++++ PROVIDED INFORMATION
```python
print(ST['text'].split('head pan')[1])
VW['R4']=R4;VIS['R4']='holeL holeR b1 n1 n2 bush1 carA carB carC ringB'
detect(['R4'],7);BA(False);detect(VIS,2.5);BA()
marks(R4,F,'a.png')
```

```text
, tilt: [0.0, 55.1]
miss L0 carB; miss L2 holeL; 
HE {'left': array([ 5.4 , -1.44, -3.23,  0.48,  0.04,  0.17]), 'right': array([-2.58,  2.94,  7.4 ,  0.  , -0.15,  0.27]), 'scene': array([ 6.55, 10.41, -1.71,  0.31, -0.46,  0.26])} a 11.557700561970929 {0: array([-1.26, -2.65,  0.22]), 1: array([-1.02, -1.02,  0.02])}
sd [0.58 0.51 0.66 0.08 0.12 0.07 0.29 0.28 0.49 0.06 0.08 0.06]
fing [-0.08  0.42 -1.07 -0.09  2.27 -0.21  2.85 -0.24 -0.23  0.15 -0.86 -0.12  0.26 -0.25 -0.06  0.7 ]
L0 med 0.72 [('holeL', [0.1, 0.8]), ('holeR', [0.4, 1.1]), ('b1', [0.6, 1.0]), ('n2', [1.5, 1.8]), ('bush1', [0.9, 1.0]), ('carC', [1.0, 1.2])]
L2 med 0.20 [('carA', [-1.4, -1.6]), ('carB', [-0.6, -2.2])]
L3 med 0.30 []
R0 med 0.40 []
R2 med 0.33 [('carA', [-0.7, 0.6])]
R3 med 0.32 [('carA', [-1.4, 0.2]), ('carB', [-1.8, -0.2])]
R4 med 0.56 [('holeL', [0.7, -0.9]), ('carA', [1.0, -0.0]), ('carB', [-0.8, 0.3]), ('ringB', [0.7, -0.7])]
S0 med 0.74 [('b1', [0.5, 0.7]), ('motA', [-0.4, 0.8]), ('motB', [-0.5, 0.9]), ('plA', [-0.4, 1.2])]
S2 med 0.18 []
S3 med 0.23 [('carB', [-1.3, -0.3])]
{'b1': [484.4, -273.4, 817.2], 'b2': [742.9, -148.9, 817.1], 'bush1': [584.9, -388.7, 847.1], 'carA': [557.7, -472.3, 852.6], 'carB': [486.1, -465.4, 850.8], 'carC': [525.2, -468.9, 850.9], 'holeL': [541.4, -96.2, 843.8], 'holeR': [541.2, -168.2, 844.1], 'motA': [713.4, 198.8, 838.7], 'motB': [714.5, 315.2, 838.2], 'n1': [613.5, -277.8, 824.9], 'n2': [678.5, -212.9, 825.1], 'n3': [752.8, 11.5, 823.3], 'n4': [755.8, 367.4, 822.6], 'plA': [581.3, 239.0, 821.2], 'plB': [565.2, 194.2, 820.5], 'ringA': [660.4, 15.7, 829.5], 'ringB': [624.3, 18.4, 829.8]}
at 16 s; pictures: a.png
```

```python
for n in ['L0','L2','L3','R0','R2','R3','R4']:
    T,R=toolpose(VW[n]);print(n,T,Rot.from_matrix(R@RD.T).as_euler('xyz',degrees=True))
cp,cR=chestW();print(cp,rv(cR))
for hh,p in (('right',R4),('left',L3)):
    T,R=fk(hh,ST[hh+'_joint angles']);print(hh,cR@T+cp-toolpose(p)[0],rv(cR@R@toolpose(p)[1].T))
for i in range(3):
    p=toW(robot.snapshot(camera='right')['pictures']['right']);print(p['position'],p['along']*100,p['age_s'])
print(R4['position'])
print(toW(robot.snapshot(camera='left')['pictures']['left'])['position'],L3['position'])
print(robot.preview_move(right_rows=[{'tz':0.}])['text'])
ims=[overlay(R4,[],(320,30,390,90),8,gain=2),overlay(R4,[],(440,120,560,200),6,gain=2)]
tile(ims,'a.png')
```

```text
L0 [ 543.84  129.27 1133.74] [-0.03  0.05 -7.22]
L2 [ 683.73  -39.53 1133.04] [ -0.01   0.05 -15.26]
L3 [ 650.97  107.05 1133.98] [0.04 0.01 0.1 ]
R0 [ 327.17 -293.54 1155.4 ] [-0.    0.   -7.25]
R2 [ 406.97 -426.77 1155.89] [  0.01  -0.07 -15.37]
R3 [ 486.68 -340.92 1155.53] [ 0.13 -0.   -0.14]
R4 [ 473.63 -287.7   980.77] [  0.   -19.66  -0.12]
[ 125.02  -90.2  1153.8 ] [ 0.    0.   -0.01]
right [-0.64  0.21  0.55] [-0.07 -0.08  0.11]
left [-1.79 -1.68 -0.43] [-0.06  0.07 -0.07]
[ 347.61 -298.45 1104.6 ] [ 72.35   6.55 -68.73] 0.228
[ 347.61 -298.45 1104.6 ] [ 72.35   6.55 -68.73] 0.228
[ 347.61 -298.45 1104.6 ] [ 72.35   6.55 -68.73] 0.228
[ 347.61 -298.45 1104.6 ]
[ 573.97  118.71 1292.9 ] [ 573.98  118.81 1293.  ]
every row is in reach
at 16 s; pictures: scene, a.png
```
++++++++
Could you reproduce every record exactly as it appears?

```python
print(ST['text'].split('head pan')[1])
VW['R4']=R4;VIS['R4']='holeL holeR b1 n1 n2 bush1 carA carB carC ringB'
detect(['R4'],7);BA(False);detect(VIS,2.5);BA()
marks(R4,F,'a.png')
```

```text
, tilt: [0.0, 55.1]
miss L0 carB; miss L2 holeL; 
HE {'left': array([ 5.4 , -1.44, -3.23,  0.48,  0.04,  0.17]), 'right': array([-2.58,  2.94,  7.4 ,  0.  , -0.15,  0.27]), 'scene': array([ 6.55, 10.41, -1.71,  0.31, -0.46,  0.26])} a 11.557700561970929 {0: array([-1.26, -2.65,  0.22]), 1: array([-1.02, -1.02,  0.02])}
sd [0.58 0.51 0.66 0.08 0.12 0.07 0.29 0.28 0.49 0.06 0.08 0.06]
fing [-0.08  0.42 -1.07 -0.09  2.27 -0.21  2.85 -0.24 -0.23  0.15 -0.86 -0.12  0.26 -0.25 -0.06  0.7 ]
L0 med 0.72 [('holeL', [0.1, 0.8]), ('holeR', [0.4, 1.1]), ('b1', [0.6, 1.0]), ('n2', [1.5, 1.8]), ('bush1', [0.9, 1.0]), ('carC', [1.0, 1.2])]
L2 med 0.20 [('carA', [-1.4, -1.6]), ('carB', [-0.6, -2.2])]
L3 med 0.30 []
R0 med 0.40 []
R2 med 0.33 [('carA', [-0.7, 0.6])]
R3 med 0.32 [('carA', [-1.4, 0.2]), ('carB', [-1.8, -0.2])]
R4 med 0.56 [('holeL', [0.7, -0.9]), ('carA', [1.0, -0.0]), ('carB', [-0.8, 0.3]), ('ringB', [0.7, -0.7])]
S0 med 0.74 [('b1', [0.5, 0.7]), ('motA', [-0.4, 0.8]), ('motB', [-0.5, 0.9]), ('plA', [-0.4, 1.2])]
S2 med 0.18 []
S3 med 0.23 [('carB', [-1.3, -0.3])]
{'b1': [484.4, -273.4, 817.2], 'b2': [742.9, -148.9, 817.1], 'bush1': [584.9, -388.7, 847.1], 'carA': [557.7, -472.3, 852.6], 'carB': [486.1, -465.4, 850.8], 'carC': [525.2, -468.9, 850.9], 'holeL': [541.4, -96.2, 843.8], 'holeR': [541.2, -168.2, 844.1], 'motA': [713.4, 198.8, 838.7], 'motB': [714.5, 315.2, 838.2], 'n1': [613.5, -277.8, 824.9], 'n2': [678.5, -212.9, 825.1], 'n3': [752.8, 11.5, 823.3], 'n4': [755.8, 367.4, 822.6], 'plA': [581.3, 239.0, 821.2], 'plB': [565.2, 194.2, 820.5], 'ringA': [660.4, 15.7, 829.5], 'ringB': [624.3, 18.4, 829.8]}
at 16 s; pictures: a.png
```

```python
for n in ['L0','L2','L3','R0','R2','R3','R4']:
    T,R=toolpose(VW[n]);print(n,T,Rot.from_matrix(R@RD.T).as_euler('xyz',degrees=True))
cp,cR=chestW();print(cp,rv(cR))
for hh,p in (('right',R4),('left',L3)):
    T,R=fk(hh,ST[hh+'_joint angles']);print(hh,cR@T+cp-toolpose(p)[0],rv(cR@R@toolpose(p)[1].T))
for i in range(3):
    p=toW(robot.snapshot(camera='right')['pictures']['right']);print(p['position'],p['along']*100,p['age_s'])
print(R4['position'])
print(toW(robot.snapshot(camera='left')['pictures']['left'])['position'],L3['position'])
print(robot.preview_move(right_rows=[{'tz':0.}])['text'])
ims=[overlay(R4,[],(320,30,390,90),8,gain=2),overlay(R4,[],(440,120,560,200),6,gain=2)]
tile(ims,'a.png')
```

```text
L0 [ 543.84  129.27 1133.74] [-0.03  0.05 -7.22]
L2 [ 683.73  -39.53 1133.04] [ -0.01   0.05 -15.26]
L3 [ 650.97  107.05 1133.98] [0.04 0.01 0.1 ]
R0 [ 327.17 -293.54 1155.4 ] [-0.    0.   -7.25]
R2 [ 406.97 -426.77 1155.89] [  0.01  -0.07 -15.37]
R3 [ 486.68 -340.92 1155.53] [ 0.13 -0.   -0.14]
R4 [ 473.63 -287.7   980.77] [  0.   -19.66  -0.12]
[ 125.02  -90.2  1153.8 ] [ 0.    0.   -0.01]
right [-0.64  0.21  0.55] [-0.07 -0.08  0.11]
left [-1.79 -1.68 -0.43] [-0.06  0.07 -0.07]
[ 347.61 -298.45 1104.6 ] [ 72.35   6.55 -68.73] 0.228
[ 347.61 -298.45 1104.6 ] [ 72.35   6.55 -68.73] 0.228
[ 347.61 -298.45 1104.6 ] [ 72.35   6.55 -68.73] 0.228
[ 347.61 -298.45 1104.6 ]
[ 573.97  118.71 1292.9 ] [ 573.98  118.81 1293.  ]
every row is in reach
at 16 s; pictures: scene, a.png
```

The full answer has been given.